Experimental culture studies of living radiolarians experience many difficulties because radiolarians are too sensitive to be maintained alive in artificial conditions. We here developed an improved experimental protocol in order to detect newly-formed parts of the polycystine radiolarian skeletons after they were labeled with fluorescent markers. Living samples were collected from surface seawater of the Kuroshio Current offshore from Kashiwajima Island, Kochi Prefecture on the island of Shikoku, Japan. The taxonomic composition of the Kashiwajima radiolarian samples varied markedly across the seasons and sampling sites.
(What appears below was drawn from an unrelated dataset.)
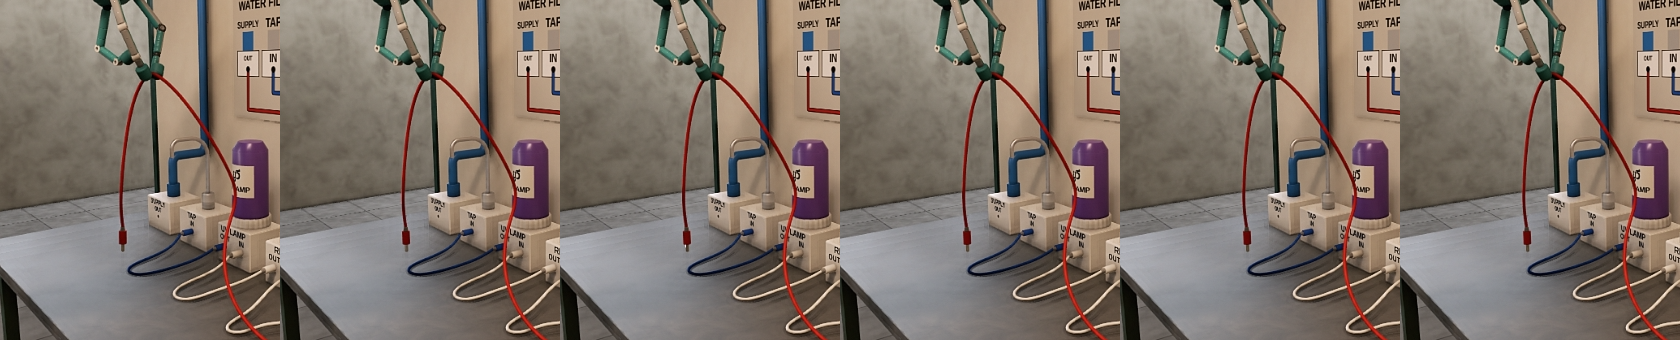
Spumellaria were usually abundant in samples collected near Kashiwajima, and had high diversity in shell morphology. Here, we performed experimental studies on living spumellarian radiolarians to clarify their siliceous skeletogenesis. Our culture-based research on spumellarians provided the following results.

(A) The pattern of silica deposition on the skeleton of Spongaster tetras tetras varies depending on the growth stage. Three ontogenetic stages were identified: (1) young, (2) progressively-growing and (3) fully-grown. Furthermore, novel varied types of skeletal growth modes were determined as follows: (i) rapid growth on the outermost shell with enlargement of shell size and (ii) internal deposition on skeletal components without change in shell size. From measurements of the growth rate of cultured radiolarians, it is assumed that S. tetras tetras cell has at least a month-long life cycle.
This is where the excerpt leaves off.